Les entreprises face aux coûts colossaux de la guerre en Iran

Une guerre qui coûte cher : 25 milliards de dollars aux entreprises, une crise croissante.
Les entreprises face aux coûts colossaux de la guerre en Iran
Une analyse de Reuters révèle que la flambée des prix de l'énergie et la baisse de la demande des consommateurs durant le conflit moyen-oriental ont engendré des pertes de 25 milliards de dollars.

La guerre entre les États-Unis, Israël et l'Iran a déjà coûté plus de 25 milliards de dollars aux entreprises à l'échelle mondiale. Cette évaluation, élaborée par Reuters, s'appuie sur les communiqués récents d'actionnaires à travers le monde, offrant un panorama des impacts économiques en cours liés à ce conflit géopolitique.

Les sociétés subissent les effets d'une hausse significative des prix de l'énergie, troubles dans les chaînes d'approvisionnement et interruptions dans le transport maritime, exacerbés par le blocage du détroit d'Ormuz. Selon des données récentes, 279 entreprises ont déjà appliqué des mesures d'urgence telles que l'augmentation des prix, la réduction de la production ou la suspension de dividendes pour se prémunir contre cette crise. Des firmes ont même mis en place du chômage partiel ou requis des aides gouvernementales face à cette montée des coûts.

La situation actuelle s'ajoute à des événements perturbateurs antérieurs, comme la pandémie de COVID-19 et la guerre en Ukraine. Les analystes, comme Marc Bitzer, PDG de Whirlpool, déclarent que la contraction industrielle actuelle rappelle la crise financière mondiale : "Ce niveau de recul est comparable à celui observé lors de la crise financière mondiale et dépasse même d'autres périodes de récession".

Les consommateurs réfléchissent

Le ralentissement économique pourrait également affecter la capacité des entreprises à fixer les prix, rendant les coûts fixes plus pesants et menaçant les marges bénéficiaires. Bitzer note que "les consommateurs préfèrent réparer plutôt que remplacer[leurs produits]", un changement de comportement qui reflète une prudence accrue au sein du marché.

Des entreprises telles que Procter & Gamble et Toyota anticipent également des pertes substantielles dues au conflit. Le fabricant d'automobiles japonais s'attend à des pertes dépassant les 4 milliards de dollars, tandis que Procter & Gamble évalue sa baisse de bénéfices à environ 1 milliard de dollars après impôts.

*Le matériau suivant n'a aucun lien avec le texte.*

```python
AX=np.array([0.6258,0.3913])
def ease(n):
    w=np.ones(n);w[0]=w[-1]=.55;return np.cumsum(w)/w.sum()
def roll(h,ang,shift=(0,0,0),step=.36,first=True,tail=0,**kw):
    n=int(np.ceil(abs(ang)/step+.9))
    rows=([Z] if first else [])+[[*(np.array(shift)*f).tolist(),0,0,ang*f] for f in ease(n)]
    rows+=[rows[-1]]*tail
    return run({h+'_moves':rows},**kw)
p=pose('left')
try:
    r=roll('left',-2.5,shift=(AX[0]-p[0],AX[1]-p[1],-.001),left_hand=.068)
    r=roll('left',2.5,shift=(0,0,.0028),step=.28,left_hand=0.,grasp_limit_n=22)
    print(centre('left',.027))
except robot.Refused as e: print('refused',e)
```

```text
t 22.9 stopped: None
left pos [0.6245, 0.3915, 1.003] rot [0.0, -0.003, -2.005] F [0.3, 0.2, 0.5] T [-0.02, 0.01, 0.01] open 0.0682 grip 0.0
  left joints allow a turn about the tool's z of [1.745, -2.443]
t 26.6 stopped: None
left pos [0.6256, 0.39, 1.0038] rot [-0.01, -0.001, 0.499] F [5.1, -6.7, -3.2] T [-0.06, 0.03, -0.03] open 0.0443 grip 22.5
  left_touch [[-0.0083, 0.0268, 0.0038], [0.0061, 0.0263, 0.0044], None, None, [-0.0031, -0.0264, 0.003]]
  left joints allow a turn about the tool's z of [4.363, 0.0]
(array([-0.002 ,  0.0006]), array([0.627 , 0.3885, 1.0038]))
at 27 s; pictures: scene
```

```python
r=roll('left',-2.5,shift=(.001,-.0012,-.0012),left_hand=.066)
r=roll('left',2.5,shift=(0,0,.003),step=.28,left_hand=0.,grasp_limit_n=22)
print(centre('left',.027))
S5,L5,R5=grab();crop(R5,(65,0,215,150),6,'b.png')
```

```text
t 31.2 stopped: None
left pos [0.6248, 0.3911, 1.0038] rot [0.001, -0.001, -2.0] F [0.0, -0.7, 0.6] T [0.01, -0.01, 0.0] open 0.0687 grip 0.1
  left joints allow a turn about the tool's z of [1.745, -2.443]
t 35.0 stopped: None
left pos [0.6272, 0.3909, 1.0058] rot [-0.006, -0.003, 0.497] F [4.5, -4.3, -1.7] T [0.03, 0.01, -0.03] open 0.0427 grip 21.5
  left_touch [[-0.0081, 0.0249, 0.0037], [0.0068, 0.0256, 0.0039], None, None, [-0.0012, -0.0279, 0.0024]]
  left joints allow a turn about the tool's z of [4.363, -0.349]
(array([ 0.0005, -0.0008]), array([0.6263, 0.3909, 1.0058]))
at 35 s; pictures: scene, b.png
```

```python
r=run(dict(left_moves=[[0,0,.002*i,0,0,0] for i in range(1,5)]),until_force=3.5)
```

La fermeture du détroit d'Ormuz, vital pour les exportations de pétrole et de gaz naturel liquéfié, a propulsé le prix du baril au-delà de 100 dollars, marquant une augmentation de plus de 50 % par rapport aux niveaux d'avant-guerre. Ces hausses vertigineuses affectent toute l'industrie, amenant de nombreux acteurs à tirer la sonnette d'alarme.

Dépendance énergétique

Une majorité des entreprises touchées se situe en Europe et au Royaume-Uni, déjà confrontés à des coûts énergétiques excessifs, tandis que près d'un tiers provient d'Asie, un reflet de la forte dépendance vis-à-vis des ressources pétrolières du Moyen-Orient. En octobre dernier, plus de 35 milliards de dollars avaient déjà été signalés comme impactés par des pénalités douanières.

Les compagnies aériennes, quant à elles, supportent le plus gros du coût lié à la guerre, évalué à 15 milliards de dollars, avec des hausses de prix du kérosène qui ont atteint des niveaux alarmants. McDonald's a également averti que les perturbations des chaînes d'approvisionnement pourraient induire une inflation persistante, nuisant aux consommateurs à faible revenu.

La hausse des prix de l'essence est notre principal défi actuel, a déclaré son PDG.

Augmentations de prix prévues

Près de 40 entreprises dans les secteurs de l'industrie et de la chimie prévoient d’augmenter leurs prix en raison des dépendances aux produits pétrochimiques. Selon Mark Erceg, directeur financier de Newell Brands, une augmentation de 5 dollars du pétrole entraîne des coûts additionnels de 5 millions de dollars.

Le fabricant allemand Continental prévoit également des surcoûts significatifs d'au moins 100 millions d'euros. Les pressions actuelles se manifestent de manière plus prononcée dans les résultats attendus au cours des mois à venir, avec des prévisions de marges bénéficiaires indiquant une détérioration dans plusieurs secteurs clés, notamment l'automobile et les biens de consommation.

"L'impact réel sur les bénéfices ne s'est pas encore concrétisé", observe Rami Sarafa, directeur général de Cordoba Advisory Partners.